But although she and her boy friend were so very sure of this, Oriole could not entirely convince the grown folks of the Langdon ranch that the Ridley gang had been the thieves who, the fall before, had removed the chest of silver from the house. Even Ching Foo, if he suspected the guilt of Hank and his mates, was not willing to state this as a fact and with confidence.
"Guess the truth never will be brought to light, Oriole," sighed Teddy, when they were talking it over. "And Hank Ridley will get clean away—sure. I don't care what Brownie says."
"Well, it is a fact, I suppose," agreed Oriole, "that Mr. Langdon can't give the time necessary to it now, nor let Mr. Belden or Sol Perkins go after that bad man. But you'd think, seeing the silver was worth so much money, he'd show more interest."
"Shucks!" grumbled Teddy, "that's easy to see. If he really believed what you told him about the silver he'd find time to chase Hank Ridley all right. He isn't convinced—that's what is the matter," and the boy seamed quite gloomy about it.
"I really don't think you do Mr. Langdon justice, Teddy," murmured Oriole, shaking her curls.
"Oh, yes, I do!"
"I am quite sure you don't," repeated the girl.
"Huh! I'd like to know why not?"
"You don't consider that he is much more interested in the safety of the twins than in anything else."
"Gee! Er—I mean—well, whatever it is I mean," stammered Teddy finally, grinning. "Anyhow, I see your point, Oriole."
"Well, then?"
"But just the same, if he believed the silver was there somewhere and that I hadn't anything to do with his losing it, he'd stir up things a little faster. Oh, yes, he would!"
Of course, as Oriole very well knew, Teddy was particularly sensitive on this point. But she really wished with all her heart that Mr. Langdon would head a searching party, the object of which was to find the stolen silver plate.
It was true that these were very busy times around the Langdon Ranch. The two horse thieves who had been captured, partly by the aid of Oriole and Teddy, had been sent to town to be held for the sitting of the court. Whether Hank Ridley, the chief outlaw, would ever be captured or not was a question. At this time of year all the ranchmen were engaged in much more necessary work even than the running down of desperadoes.
Oriole was vastly disappointed that circumstances had not proved her own and Teddy's contention correct—that Ridley and his companions were the ones who had robbed the ranch house of the chest of silver. But she had other important matters to think of too; and one of these topics of thought was the loss of her wrist watch. She considered that watch, which Myron had given her at the New Year's Eve party, her most valuable possession. The gold heart-shaped locket and chain that had been Marian's present at the same time, Oriole only wore on very especial occasions, but the watch had been her constant companion while riding over the ranch.
As nobody seemed to consider its loss of much importance save Oriole herself, she soon stopped talking about it. But the determination grew in her mind to make an effort to recover the watch. Why not? She knew the way to the spot where it had been dropped—knew the way perfectly. Ridley had dashed away from that place at top speed. Indeed, if he was still in the basin he would not likely be anywhere near the place where his friends had been captured.
The girl was viewing the problem quite calmly. Should she risk continuing what she had begun? or should she retreat without accomplishing anything? It needed some courage to decide as Oriole did decide, after all.

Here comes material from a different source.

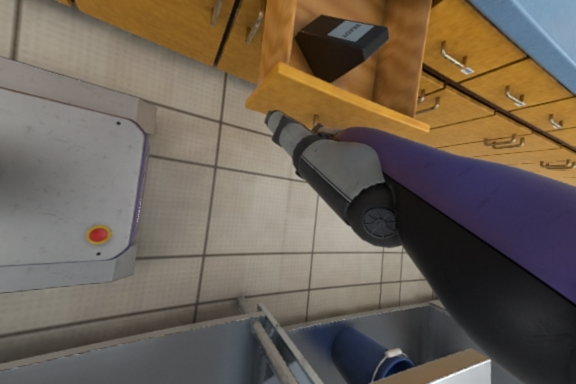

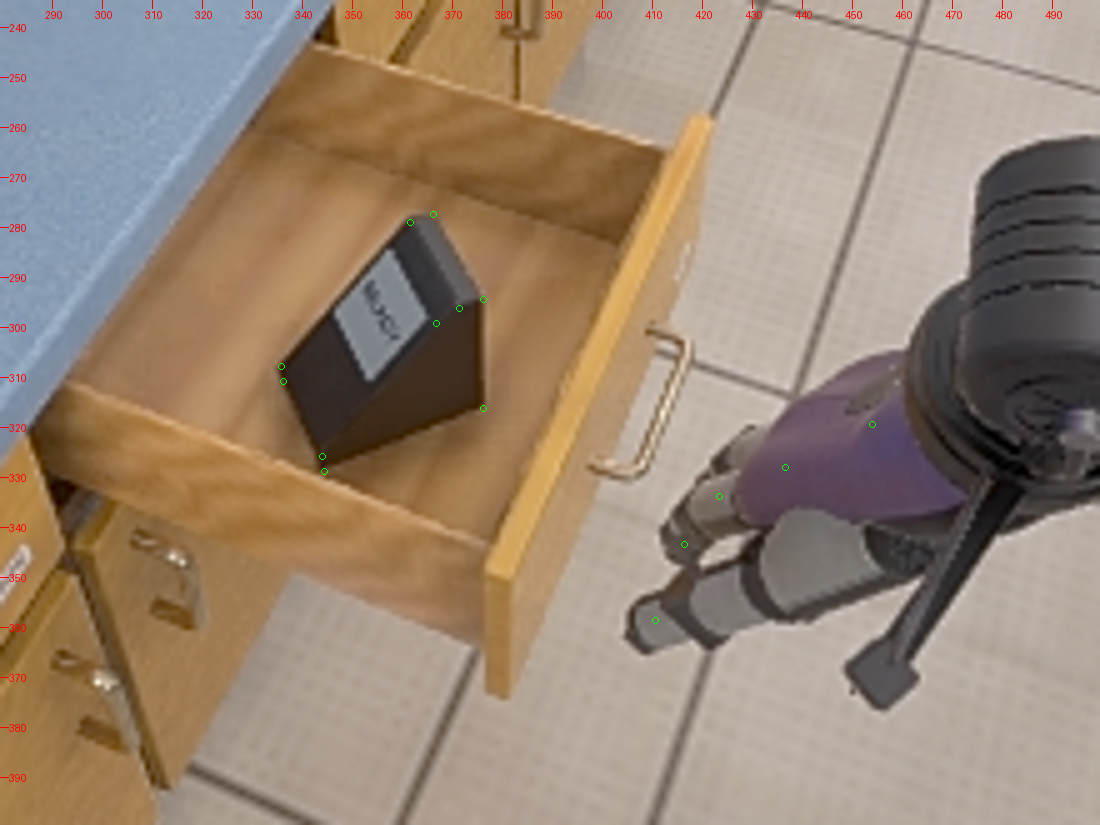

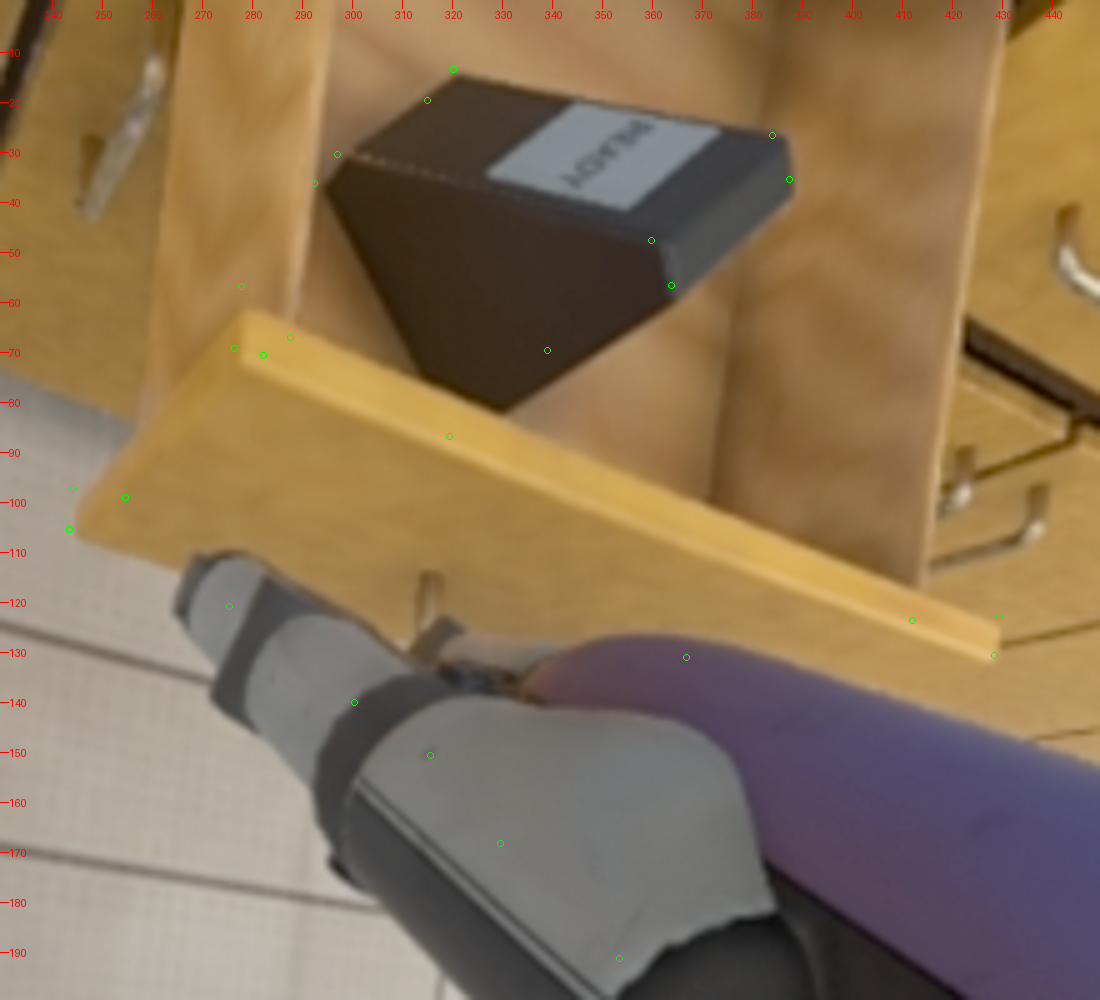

"There's nothing to be afraid of in the daytime," thought Oriole.
She repeated this to herself a score of times. There might be other bears in the foothills besides the one George Belden had killed; but Oriole knew now that bruin was a timid beast—more timid, indeed, than the trout she and Teddy had caught.
It was true, however, that the girl did not say anything to her friends about her intention. She still rode about the ranges without molestation; and if she could push Molly to the confines of the Langdon's pastures, why could she not climb to the heights by one of the wild paths she knew of?
Therefore, only two days after the twins were brought home in triumph, Oriole saddled Molly soon after their early breakfast and cantered away across the range without saying a word even to Teddy about her destination.
"Of course he'd try to stop me," she told herself, in some glee, feeling that she was being quite independent for once. "They all think that a girl is sort of tame."
However that might be, Oriole was confident that she could take care of herself. She knew the way to the heights where Shaffer and Mudd had been captured. And, indeed, she was eager to follow that secret trail again—the path that led behind the curtain of falling water in the little known ravine.
Molly was two hours in bringing her to this spot. The girl was assured of the way, and found no obstruction to her course when she ventured behind the falling water. Molly snorted and shied a little; but Oriole forced the pony on and was soon climbing the wet rocks on the far side of the falling stream.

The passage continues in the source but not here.